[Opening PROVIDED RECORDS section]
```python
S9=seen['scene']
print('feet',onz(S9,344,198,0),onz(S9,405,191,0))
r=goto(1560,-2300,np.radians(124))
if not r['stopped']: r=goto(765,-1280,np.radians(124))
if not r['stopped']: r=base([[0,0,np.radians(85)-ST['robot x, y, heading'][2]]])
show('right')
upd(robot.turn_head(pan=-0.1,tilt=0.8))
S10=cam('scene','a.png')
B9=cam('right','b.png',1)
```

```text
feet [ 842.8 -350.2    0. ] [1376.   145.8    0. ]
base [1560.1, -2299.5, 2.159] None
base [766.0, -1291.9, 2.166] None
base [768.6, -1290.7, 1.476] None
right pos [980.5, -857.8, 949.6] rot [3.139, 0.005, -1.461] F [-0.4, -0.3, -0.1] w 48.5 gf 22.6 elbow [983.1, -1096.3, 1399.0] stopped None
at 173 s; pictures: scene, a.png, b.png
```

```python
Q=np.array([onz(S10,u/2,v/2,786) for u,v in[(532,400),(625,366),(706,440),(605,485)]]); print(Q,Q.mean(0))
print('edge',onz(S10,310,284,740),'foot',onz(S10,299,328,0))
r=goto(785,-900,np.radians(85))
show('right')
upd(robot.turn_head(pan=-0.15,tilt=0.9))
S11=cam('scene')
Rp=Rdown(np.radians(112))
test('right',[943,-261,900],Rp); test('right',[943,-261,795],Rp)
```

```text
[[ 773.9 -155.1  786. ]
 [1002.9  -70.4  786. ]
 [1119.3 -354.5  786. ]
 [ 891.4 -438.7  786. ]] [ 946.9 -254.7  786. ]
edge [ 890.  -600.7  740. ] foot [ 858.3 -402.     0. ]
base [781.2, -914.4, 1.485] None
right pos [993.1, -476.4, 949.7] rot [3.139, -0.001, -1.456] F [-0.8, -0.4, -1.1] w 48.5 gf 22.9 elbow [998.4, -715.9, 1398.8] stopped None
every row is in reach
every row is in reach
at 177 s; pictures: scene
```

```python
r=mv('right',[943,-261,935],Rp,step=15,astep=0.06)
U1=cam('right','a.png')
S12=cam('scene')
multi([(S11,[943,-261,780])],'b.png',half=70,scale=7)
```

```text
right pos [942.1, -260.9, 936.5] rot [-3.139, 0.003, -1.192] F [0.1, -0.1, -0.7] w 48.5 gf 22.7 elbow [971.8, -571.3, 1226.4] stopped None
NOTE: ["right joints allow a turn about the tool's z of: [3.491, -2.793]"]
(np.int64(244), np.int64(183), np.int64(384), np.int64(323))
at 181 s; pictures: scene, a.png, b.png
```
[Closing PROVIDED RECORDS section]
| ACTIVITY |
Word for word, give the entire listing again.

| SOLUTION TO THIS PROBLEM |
```python
S9=seen['scene']
print('feet',onz(S9,344,198,0),onz(S9,405,191,0))
r=goto(1560,-2300,np.radians(124))
if not r['stopped']: r=goto(765,-1280,np.radians(124))
if not r['stopped']: r=base([[0,0,np.radians(85)-ST['robot x, y, heading'][2]]])
show('right')
upd(robot.turn_head(pan=-0.1,tilt=0.8))
S10=cam('scene','a.png')
B9=cam('right','b.png',1)
```

```text
feet [ 842.8 -350.2    0. ] [1376.   145.8    0. ]
base [1560.1, -2299.5, 2.159] None
base [766.0, -1291.9, 2.166] None
base [768.6, -1290.7, 1.476] None
right pos [980.5, -857.8, 949.6] rot [3.139, 0.005, -1.461] F [-0.4, -0.3, -0.1] w 48.5 gf 22.6 elbow [983.1, -1096.3, 1399.0] stopped None
at 173 s; pictures: scene, a.png, b.png
```

```python
Q=np.array([onz(S10,u/2,v/2,786) for u,v in[(532,400),(625,366),(706,440),(605,485)]]); print(Q,Q.mean(0))
print('edge',onz(S10,310,284,740),'foot',onz(S10,299,328,0))
r=goto(785,-900,np.radians(85))
show('right')
upd(robot.turn_head(pan=-0.15,tilt=0.9))
S11=cam('scene')
Rp=Rdown(np.radians(112))
test('right',[943,-261,900],Rp); test('right',[943,-261,795],Rp)
```

```text
[[ 773.9 -155.1  786. ]
 [1002.9  -70.4  786. ]
 [1119.3 -354.5  786. ]
 [ 891.4 -438.7  786. ]] [ 946.9 -254.7  786. ]
edge [ 890.  -600.7  740. ] foot [ 858.3 -402.     0. ]
base [781.2, -914.4, 1.485] None
right pos [993.1, -476.4, 949.7] rot [3.139, -0.001, -1.456] F [-0.8, -0.4, -1.1] w 48.5 gf 22.9 elbow [998.4, -715.9, 1398.8] stopped None
every row is in reach
every row is in reach
at 177 s; pictures: scene
```

```python
r=mv('right',[943,-261,935],Rp,step=15,astep=0.06)
U1=cam('right','a.png')
S12=cam('scene')
multi([(S11,[943,-261,780])],'b.png',half=70,scale=7)
```

```text
right pos [942.1, -260.9, 936.5] rot [-3.139, 0.003, -1.192] F [0.1, -0.1, -0.7] w 48.5 gf 22.7 elbow [971.8, -571.3, 1226.4] stopped None
NOTE: ["right joints allow a turn about the tool's z of: [3.491, -2.793]"]
(np.int64(244), np.int64(183), np.int64(384), np.int64(323))
at 181 s; pictures: scene, a.png, b.png
```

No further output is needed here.